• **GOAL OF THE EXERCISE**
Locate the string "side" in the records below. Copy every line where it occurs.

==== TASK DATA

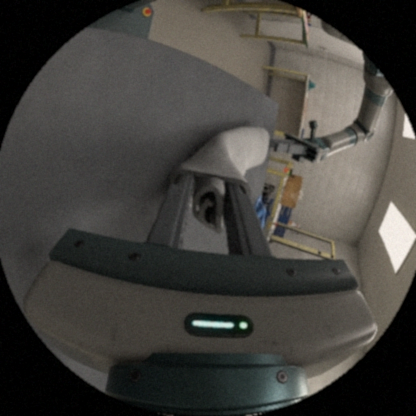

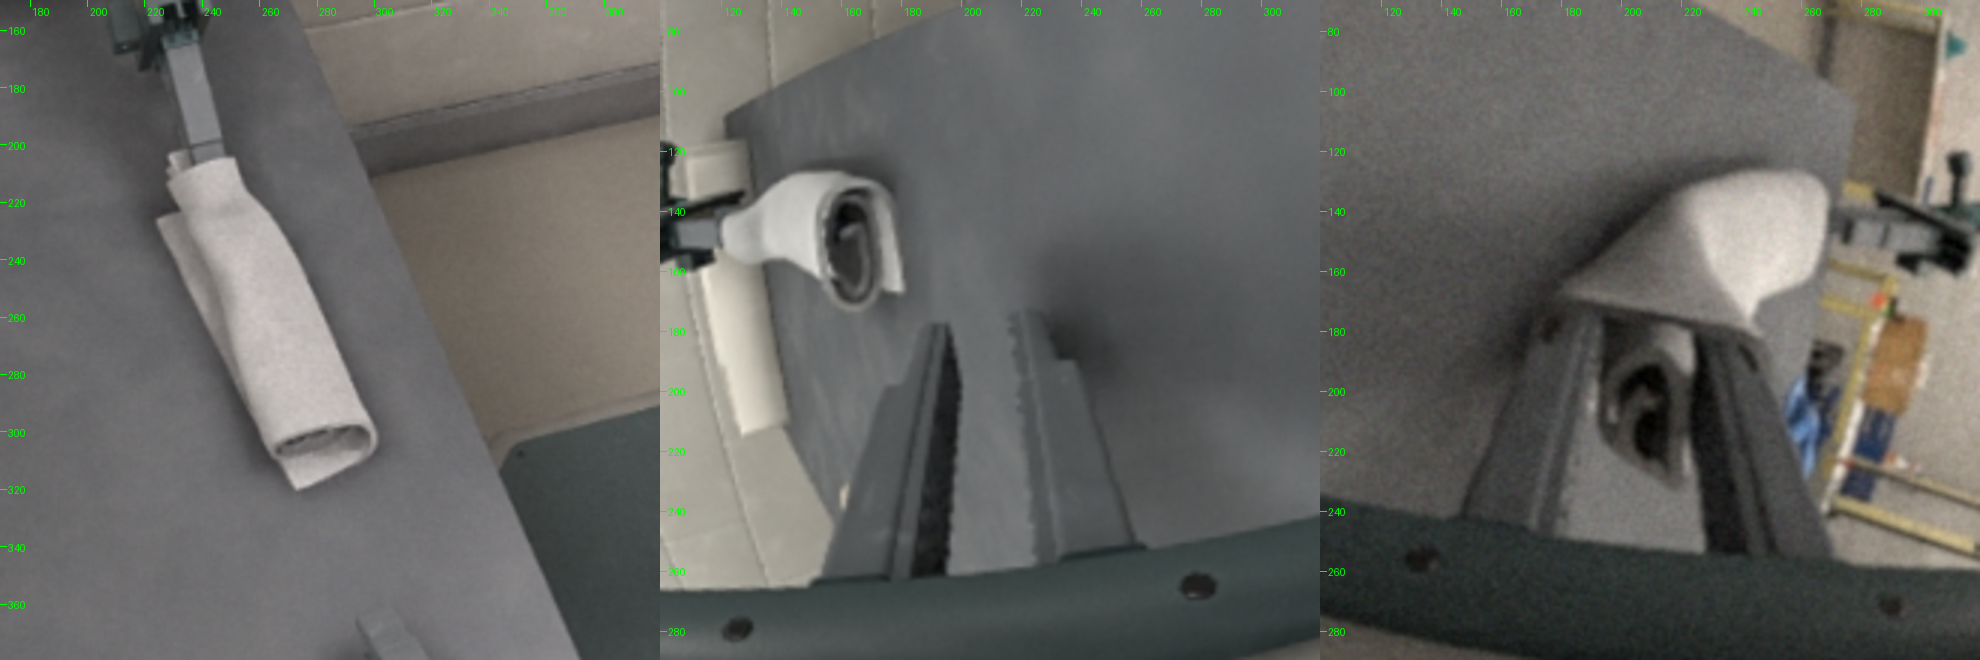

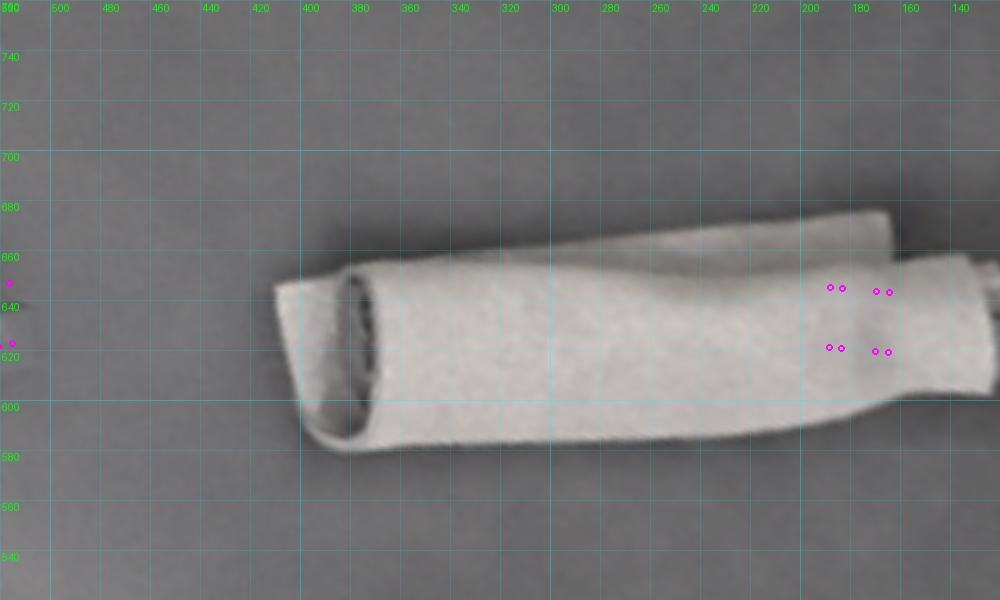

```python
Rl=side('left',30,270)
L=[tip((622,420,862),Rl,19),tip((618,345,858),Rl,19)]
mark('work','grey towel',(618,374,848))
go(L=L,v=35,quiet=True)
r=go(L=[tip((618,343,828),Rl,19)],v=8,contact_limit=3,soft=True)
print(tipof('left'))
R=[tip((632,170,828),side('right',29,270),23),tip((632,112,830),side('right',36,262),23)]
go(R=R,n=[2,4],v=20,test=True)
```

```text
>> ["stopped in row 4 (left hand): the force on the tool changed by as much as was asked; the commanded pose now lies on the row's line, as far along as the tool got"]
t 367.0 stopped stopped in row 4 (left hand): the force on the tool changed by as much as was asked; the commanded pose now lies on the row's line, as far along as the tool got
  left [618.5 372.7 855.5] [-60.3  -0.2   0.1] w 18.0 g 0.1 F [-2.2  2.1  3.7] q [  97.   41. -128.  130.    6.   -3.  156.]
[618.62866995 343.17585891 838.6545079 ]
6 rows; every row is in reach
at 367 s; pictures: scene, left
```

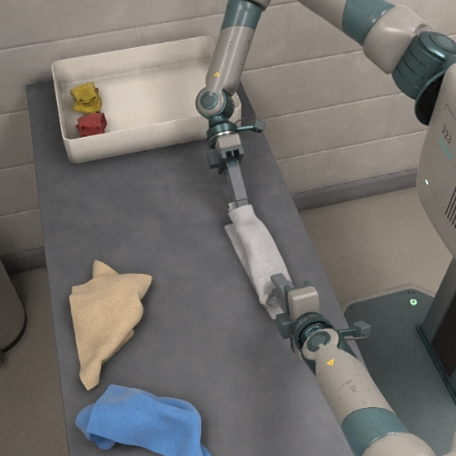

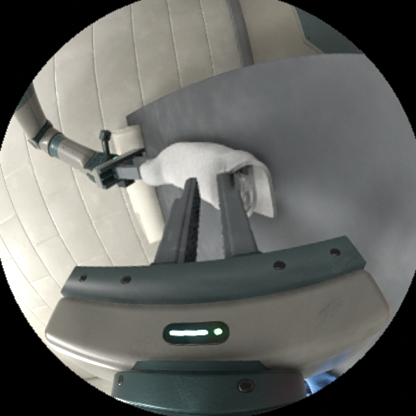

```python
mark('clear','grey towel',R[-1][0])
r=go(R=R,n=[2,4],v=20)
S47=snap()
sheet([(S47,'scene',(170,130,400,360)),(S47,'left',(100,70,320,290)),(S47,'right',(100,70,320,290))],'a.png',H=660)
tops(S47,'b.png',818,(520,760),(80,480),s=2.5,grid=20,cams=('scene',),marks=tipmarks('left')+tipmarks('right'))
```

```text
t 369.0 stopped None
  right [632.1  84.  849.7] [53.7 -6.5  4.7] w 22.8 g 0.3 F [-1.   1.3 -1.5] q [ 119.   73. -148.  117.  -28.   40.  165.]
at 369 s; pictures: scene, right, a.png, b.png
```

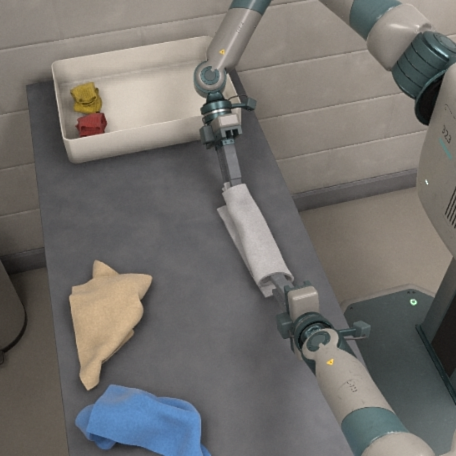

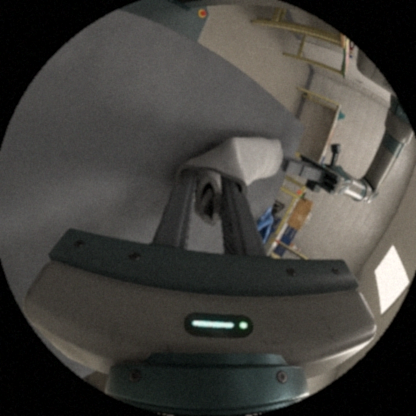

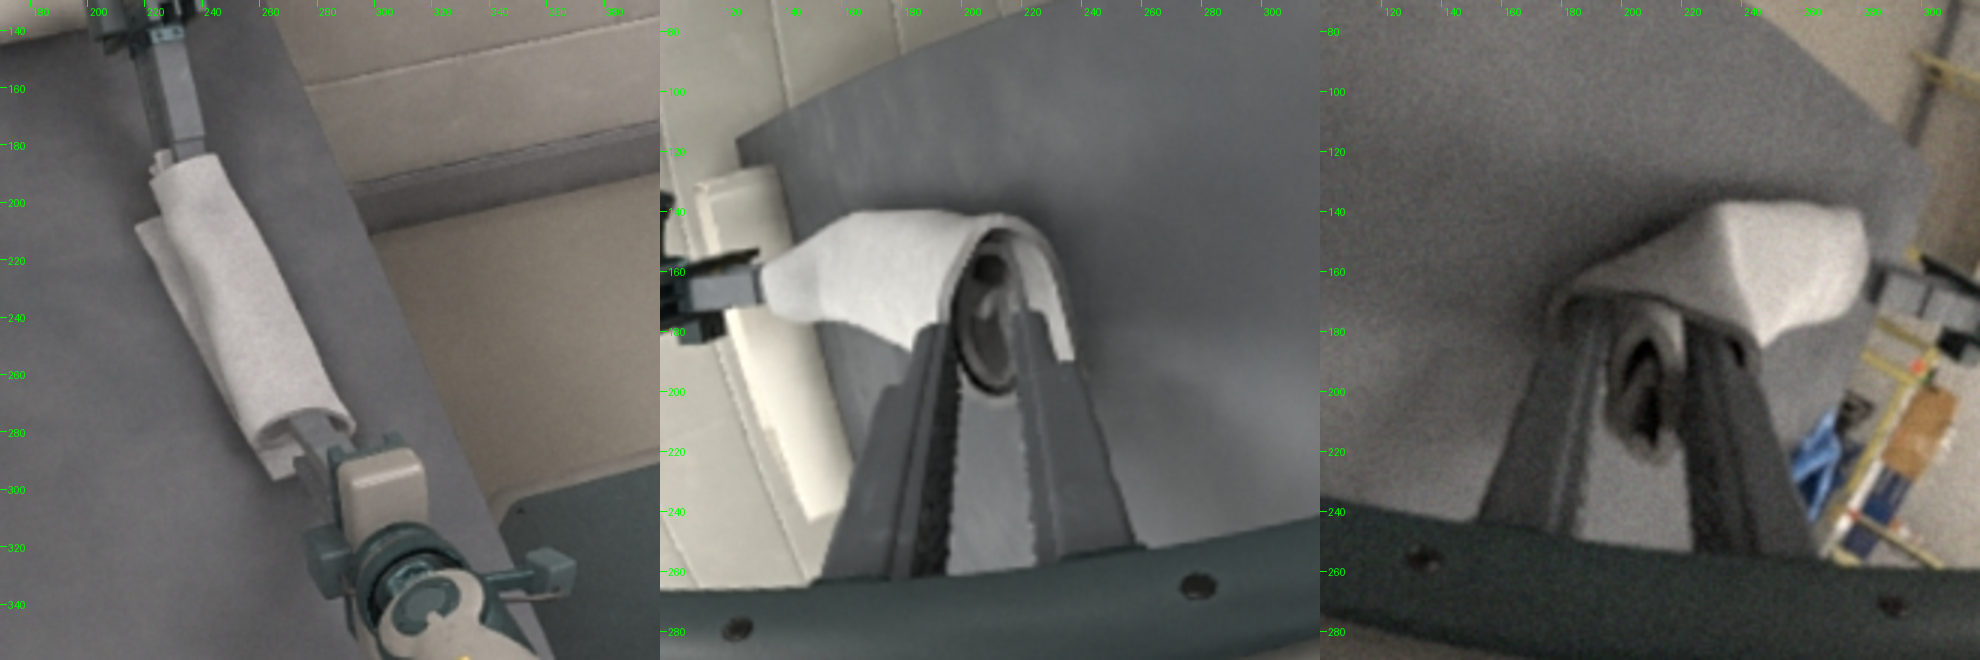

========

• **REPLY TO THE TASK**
Rl=side('left',30,270)
R=[tip((632,170,828),side('right',29,270),23),tip((632,112,830),side('right',36,262),23)]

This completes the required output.